How many of us who have been through mental health struggles have often said that we feel nothing? How often have we said that we have nothing? What is there for us when it feels like there’s no worth in life?
Kei Urana’s Gachiakuta has one answer to avoid falling into a state of despair.
The story is about a young boy named Rudo Suberec, who finds himself thrown into the deep pit of society, appropriately titled the Pit, after being framed for the murder of his foster father, Regto. In the Pit, Rudo encounters a world filled with trash and monsters that inhabit it. He later discovers a group of superpowered humans (called Givers) known as the Cleaners and helps them out all while trying out to figure out the truth and discovering his own potential as a Cleaner.
In one encounter with a rival Giver (known as a Raider) in Volume 3, Rudo struggles to unlock his power while witnessing the Raider mercilessly attack one of his colleagues. The Raider says the person wasn’t worth anything of value to anyone. This triggers the following flashback of Regto from Rudo.

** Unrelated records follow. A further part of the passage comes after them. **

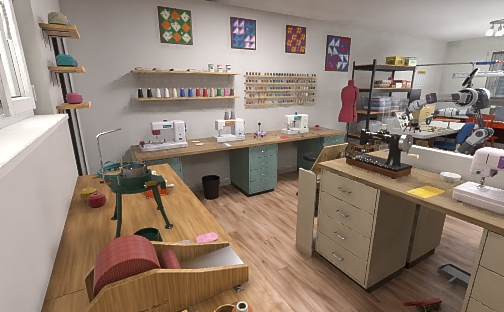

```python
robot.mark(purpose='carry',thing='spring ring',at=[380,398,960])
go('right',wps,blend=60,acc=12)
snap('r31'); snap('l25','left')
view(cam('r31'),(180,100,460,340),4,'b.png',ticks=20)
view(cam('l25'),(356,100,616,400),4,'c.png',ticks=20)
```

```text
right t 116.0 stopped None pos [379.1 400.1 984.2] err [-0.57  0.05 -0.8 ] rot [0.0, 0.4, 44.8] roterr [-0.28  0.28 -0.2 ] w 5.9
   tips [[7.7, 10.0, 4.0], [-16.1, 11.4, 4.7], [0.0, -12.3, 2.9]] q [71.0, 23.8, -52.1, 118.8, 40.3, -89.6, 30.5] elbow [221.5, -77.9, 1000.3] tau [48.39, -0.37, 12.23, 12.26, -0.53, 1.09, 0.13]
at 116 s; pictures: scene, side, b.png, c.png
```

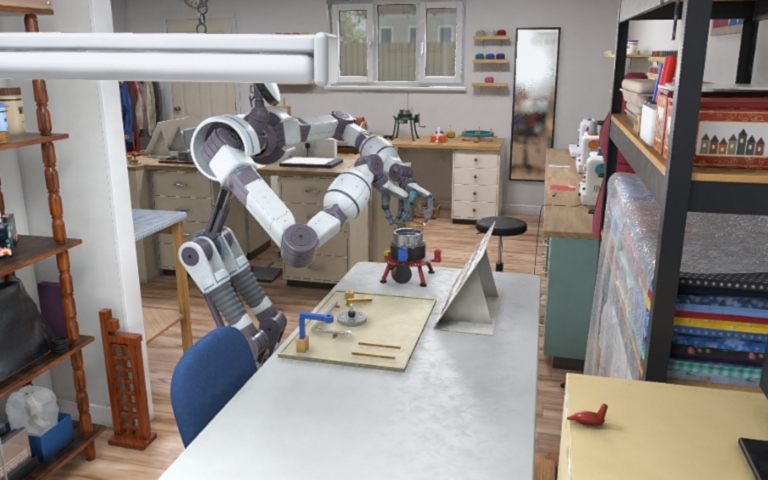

A young Rudo once felt that because he was abandoned, he’s deemed worthless because he can’t follow anyone’s instructions. Regto is right in saying if you’re feeling nothing, a major reason why you feel that way is because you don’t have something you like or anything you really want to do.
For me when I had major depression, while I did have friends and hobbies, I still felt nothing at times. They helped a bunch, but I think about what Regto was saying about seeing and experiencing things in the 3rd image. Having a support system and hobbies are great, but it felt like I needed to face reality as well and see it for what it is. Over time, I started to understand what was really important to me. I needed to see other people’s experiences offline and see for myself how they live. Then maybe I’ll end finding something I truly like that would keep me attached to this world beyond material interests.
To me, I found worth in learning about people opening up with their struggles and realizing that positivity wasn’t the total answer to life’s problems. What I really wanted to do was to stop chasing happiness. What I wanted to do was slow down in the face of a fast-paced world that demands so much from us. I felt I hated myself because I couldn’t keep up. I wanted to stop being on social media so much because it was preventing me from seeing the full picture of life.
That’s why I want people with mental health conditions (especially teenagers) to be able to experience things as much as they can. Meet people or a community who can help guide you in a way where you have control of how you want to feel alive and make a real difference in life. Face your past and realize that you can keep the pain of it to a minimum. You are more than just a victim of awful circumstances. Harness your core values.
And more importantly, find a way to describe and express the feelings you have that are driving you to feel empty. Rudo couldn’t put to words what he was feeling, but knew something was off. Regto was able to explain things clearly and this subsequent moment happened below.
The real worth is being able to express your feelings, good and bad, because that’s when the possibilities to rise from the pit of despair, a la Gachiakuta, happens. And then your inner world will be full of things you will like that are worth living for.